Center-outward quantiles and the measurement of multivariate risk

All multivariate extensions of the univariate theory of risk measurement run into the same fundamental problem of the absence, in dimension d>1, of a canonical ordering of Rd. Based on measure transportation ideas, several attempts have been made recently in the statistical literature to overcome that conceptual difficulty. In Hallin (2017), the concepts of center-outward distribution and quantile functions are developed as generalizations of the classical univariate concepts of distribution and quantile functions, along with their empirical versions. The center-outward distribution function F± is a cyclically monotone mapping from Rd to the open unit ball Bd, while its empirical counterpart F±(n) is obtained as a cyclically monotone mapping from the sample to a regular grid over Bd; in dimension d=1, F± reduces to 2F−1. Based on the concept of Moreau envelope, a smooth interpolation F˜± of F± has been proposed in del Barrio et al. (2018). Here, we suggest to adapt the definition of the empirical F±(n) so as to relax the presence of ties, which is impractical in the context of risk measurement and propose a class of smooth approximations Fn,ξ (ξ a smoothness index) of F±(n) as an alternative to the F˜± interpolation.
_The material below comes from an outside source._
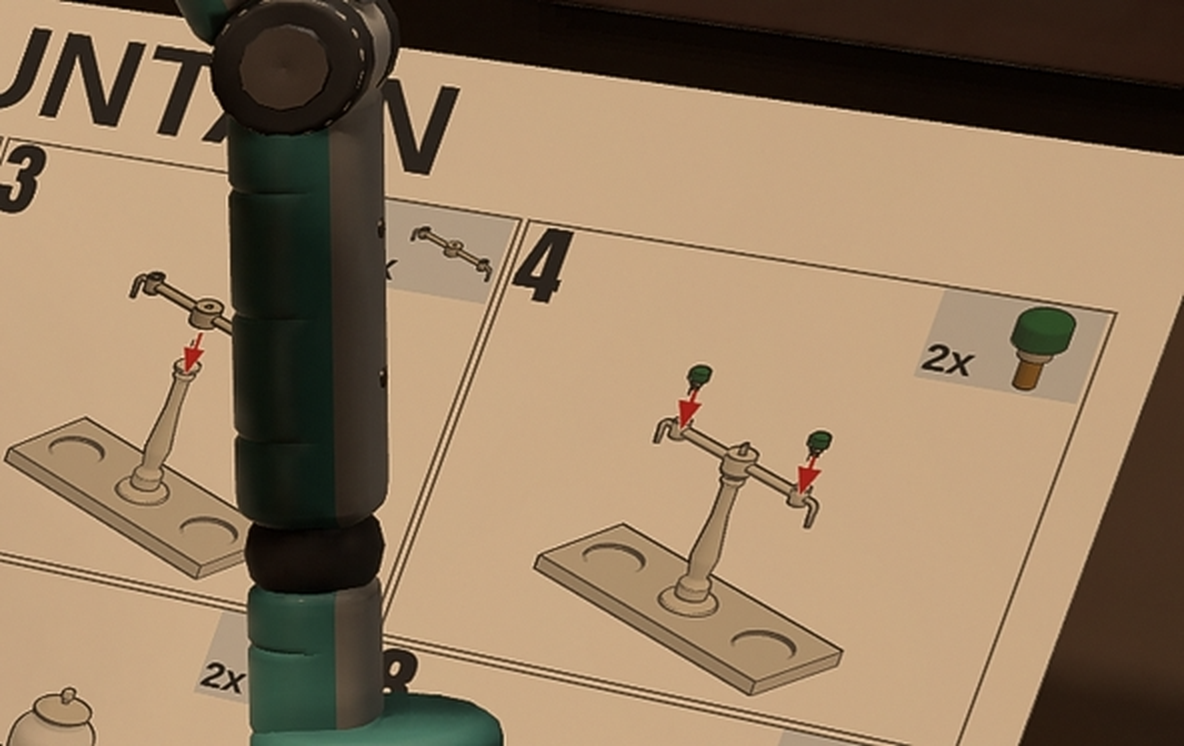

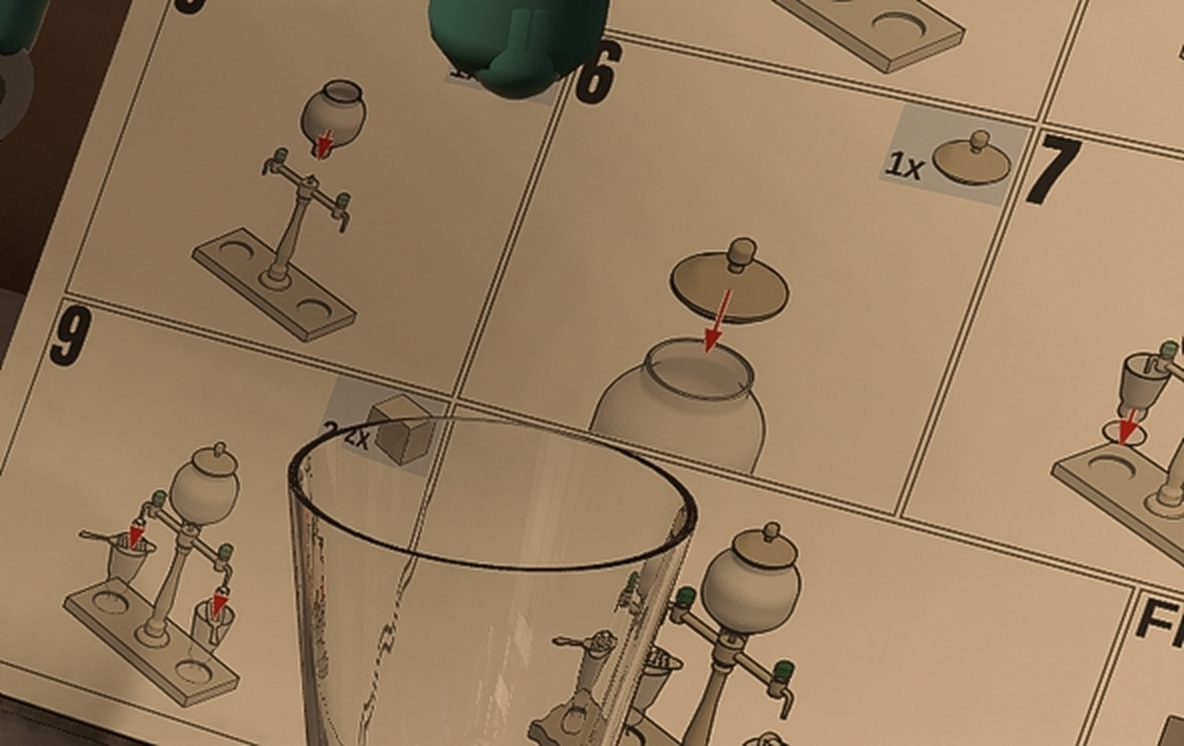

Associated with the concepts of center-outward distribution and quantile functions and the associated convex potentials, we construct measures of risk of the maximum correlation type and their estimators based on F±(n) and Fn,ξ. We also discuss the use of the volumes of the resulting empirical quantile regions. Some simulations and applications to case studies illustrate the value of the approach.